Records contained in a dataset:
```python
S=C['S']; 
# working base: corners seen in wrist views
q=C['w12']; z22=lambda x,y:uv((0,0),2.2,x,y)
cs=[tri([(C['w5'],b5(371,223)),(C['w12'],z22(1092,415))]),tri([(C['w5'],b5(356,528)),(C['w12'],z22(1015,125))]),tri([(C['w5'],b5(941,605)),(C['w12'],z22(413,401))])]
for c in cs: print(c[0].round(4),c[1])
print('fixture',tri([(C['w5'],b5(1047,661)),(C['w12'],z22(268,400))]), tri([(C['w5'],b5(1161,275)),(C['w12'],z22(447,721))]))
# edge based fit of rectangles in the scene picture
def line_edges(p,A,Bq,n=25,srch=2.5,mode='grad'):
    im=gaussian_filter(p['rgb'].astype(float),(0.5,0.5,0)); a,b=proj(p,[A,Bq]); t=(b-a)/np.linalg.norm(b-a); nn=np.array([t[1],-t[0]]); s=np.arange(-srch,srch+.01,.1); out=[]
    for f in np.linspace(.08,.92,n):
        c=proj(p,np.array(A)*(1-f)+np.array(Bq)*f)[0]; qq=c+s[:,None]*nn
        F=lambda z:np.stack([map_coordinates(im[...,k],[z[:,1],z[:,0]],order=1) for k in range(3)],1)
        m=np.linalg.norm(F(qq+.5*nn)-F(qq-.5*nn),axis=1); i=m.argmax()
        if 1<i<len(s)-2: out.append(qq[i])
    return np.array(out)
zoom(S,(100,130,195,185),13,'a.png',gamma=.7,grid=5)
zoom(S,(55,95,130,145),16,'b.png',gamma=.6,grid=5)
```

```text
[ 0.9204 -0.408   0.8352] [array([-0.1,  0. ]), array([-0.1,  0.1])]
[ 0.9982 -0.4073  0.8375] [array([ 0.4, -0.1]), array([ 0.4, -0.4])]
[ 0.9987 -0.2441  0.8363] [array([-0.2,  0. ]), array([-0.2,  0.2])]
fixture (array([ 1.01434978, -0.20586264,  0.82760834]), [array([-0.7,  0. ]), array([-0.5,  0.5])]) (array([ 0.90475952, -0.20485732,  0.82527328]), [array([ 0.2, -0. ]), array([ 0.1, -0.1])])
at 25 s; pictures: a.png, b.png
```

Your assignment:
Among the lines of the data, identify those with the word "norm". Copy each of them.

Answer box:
    im=gaussian_filter(p['rgb'].astype(float),(0.5,0.5,0)); a,b=proj(p,[A,Bq]); t=(b-a)/np.linalg.norm(b-a); nn=np.array([t[1],-t[0]]); s=np.arange(-srch,srch+.01,.1); out=[]
        m=np.linalg.norm(F(qq+.5*nn)-F(qq-.5*nn),axis=1); i=m.argmax()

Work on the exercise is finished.